たとえば『オズの魔法使い』。たとえば『星の王子さま』。ディケンズの『クリスマス・キャロル』。言わずもがなの宮沢 賢治『注文の多い料理店』、『風の又三郎』に『銀河鉄道の夜』も。手の空いた折、そうした児童文学へ触れるのがメアリの楽しみだという。子ども向けといってもれっきとした文学作品であり、ジャンルとして確立され大人にだってファンは少なくない。成人してから読み返すとそこに新しい発見を見い出したり、著者の盛り込んだ意図に初めて気がついたりする。余計な記号をもたず素朴な装いだからこそ、輝きを秘めた原石のようにその美しさもまた際立って映るのだろう。素敵な趣味だ、と柚春はメアリへの好ましい印象を新たにしたものだ。
格別の人格者であるメアリがしたためるならば、それはもう透きとおるような純粋が形となった物語が生まれることだろう。彼女の文才を柚春は詳しく知らないが、日々のやりとりからも理知的な思考や柔軟性、合理性、言語の巧みが読み取れる。彼女に託された
レシピノート
からもそれはつぶさに伝わってくるから、きっと書くほうの才能にも過不足ないはずだ。
それを踏まえ、ボクシング・デーに贈るプレゼントという観点からすればどうだろう。
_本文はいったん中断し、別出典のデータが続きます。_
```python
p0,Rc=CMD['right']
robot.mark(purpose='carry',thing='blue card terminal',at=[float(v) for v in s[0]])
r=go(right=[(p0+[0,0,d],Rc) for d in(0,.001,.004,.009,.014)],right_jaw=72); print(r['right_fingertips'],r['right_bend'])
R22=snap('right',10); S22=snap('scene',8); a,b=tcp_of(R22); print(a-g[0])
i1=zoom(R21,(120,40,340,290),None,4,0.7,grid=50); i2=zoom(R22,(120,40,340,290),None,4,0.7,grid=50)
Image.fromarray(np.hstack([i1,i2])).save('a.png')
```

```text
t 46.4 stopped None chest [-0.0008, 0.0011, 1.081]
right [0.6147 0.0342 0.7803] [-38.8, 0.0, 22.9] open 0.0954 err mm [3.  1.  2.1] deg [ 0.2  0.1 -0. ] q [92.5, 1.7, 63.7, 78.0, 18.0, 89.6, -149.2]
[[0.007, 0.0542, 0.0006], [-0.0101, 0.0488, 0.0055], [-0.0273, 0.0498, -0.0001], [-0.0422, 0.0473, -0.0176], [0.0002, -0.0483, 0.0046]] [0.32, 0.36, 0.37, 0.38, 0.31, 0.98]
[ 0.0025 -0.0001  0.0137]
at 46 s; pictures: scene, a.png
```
メアリが物語を書きたいと考えている、という前提からして不確実だから、それのみでなく幅広い用途があるような普遍的な品物が良いだろう。
「それで、ペン? どんなのだい」
「メアリさん、パソコンは使わないんだよね。手書き原稿の味、ってあると思うんだ。メアリさんが書くことを楽しめるような……だから、つけペンとインクポットのセットはどう?」
「ははあ。なるほどねえ」
ウォルターもうなずいた。
「ペンなら普段使いもできるし、手紙を書くのにも、なにか書類を書くときにも、ワットへメッセージを送る時にだって使えるよ」
「うん、いいかも。うん、それは悪くないねぇ」
どうやら柚春の提案を気にいってくれたようだ。
不意に彼は助手席の柚春の頭に手を伸ばし、くしゃくしゃとかきまぜた。
「わ、わ! ちょっと、ワット!」
「いやいや、さすが僕の生徒は気が利くねぇ」
からかいまじりながら、彼なりの柚春への感謝の所作なのだろう。照れ隠しであったかもしれない、と気づくと乱れた髪も悪い気はせず、なんだか口元がにやけてしまった。
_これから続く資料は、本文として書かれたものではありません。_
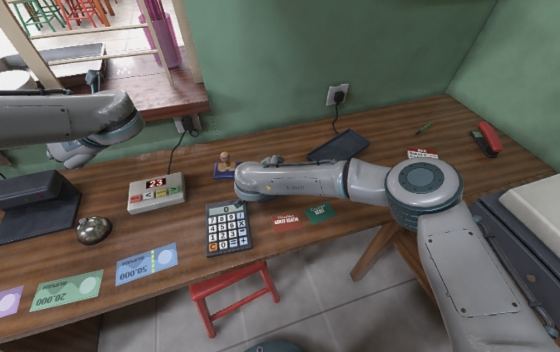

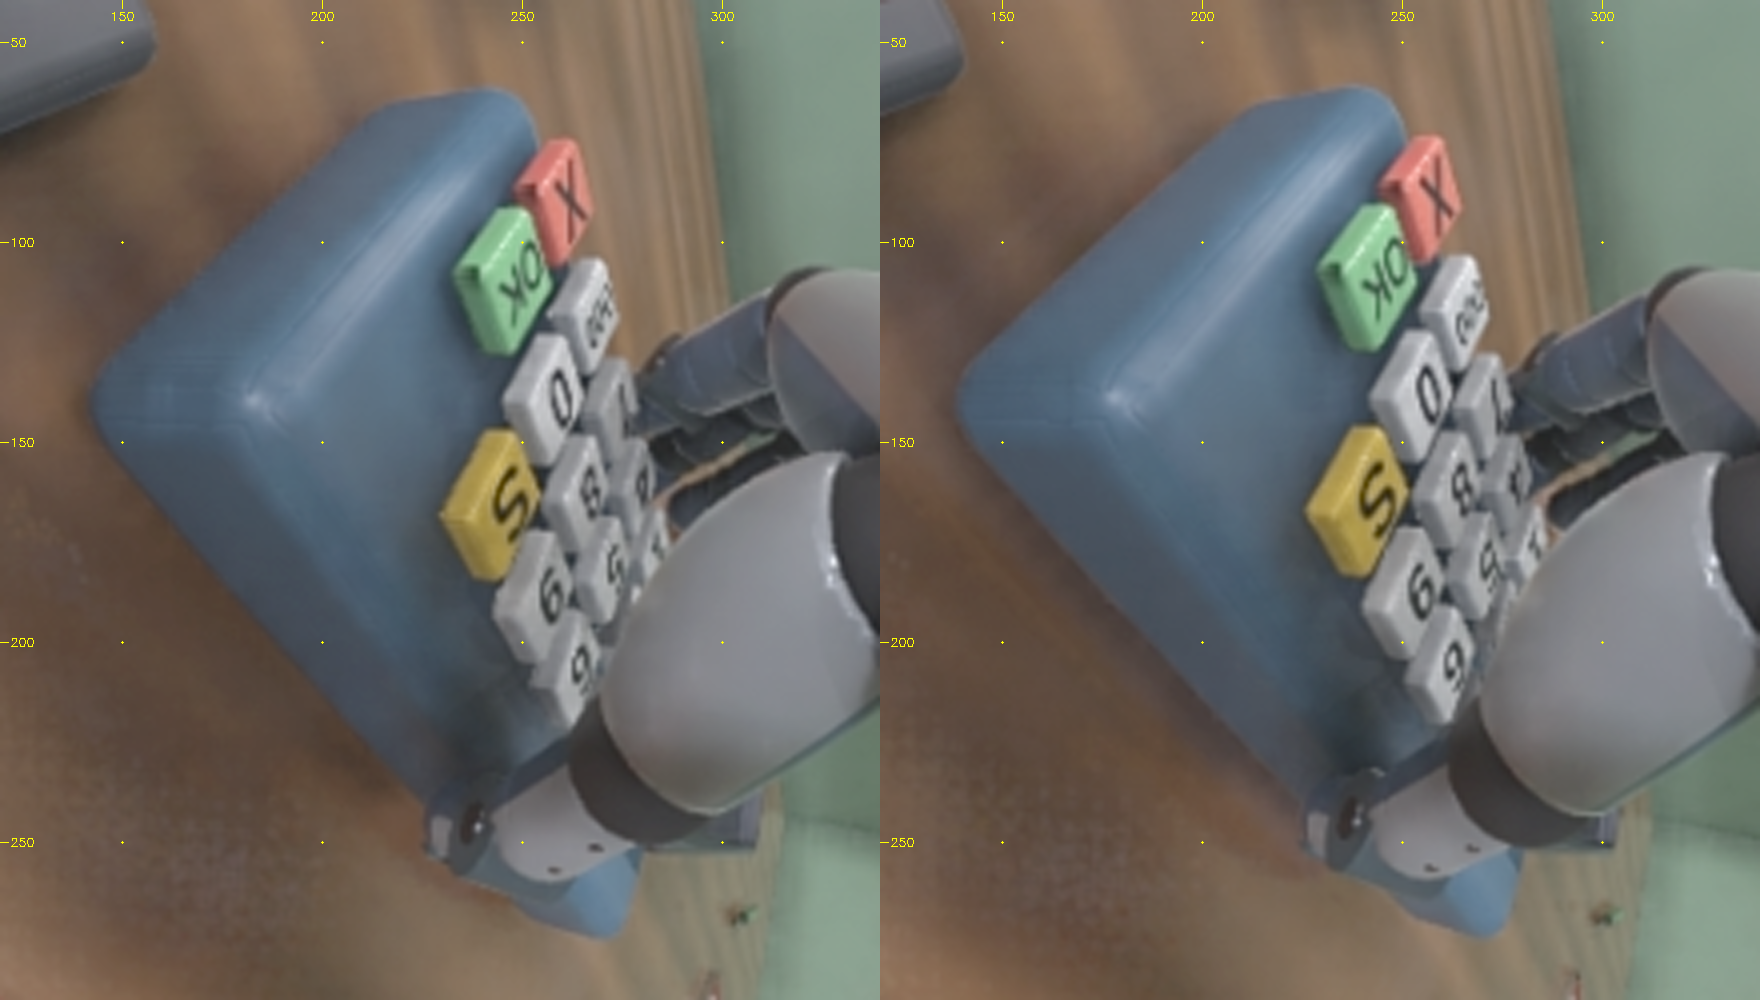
『Cuore mio』。クオーレ・ミオ、私の大切なあなた、といった意味らしい。情熱的なイタリア人は恋人や伴侶へしょっちゅう口にするそうだが、まあなかなかに大仰な言い回しだ。そんな言葉は手紙で記すくらいがちょうどいい、と慎ましやかな日本人なら思うだろう。つまり星ヶ丘のちょっと高級な文房具店を飾るに、これ以上ふさわしい名前はなかろう。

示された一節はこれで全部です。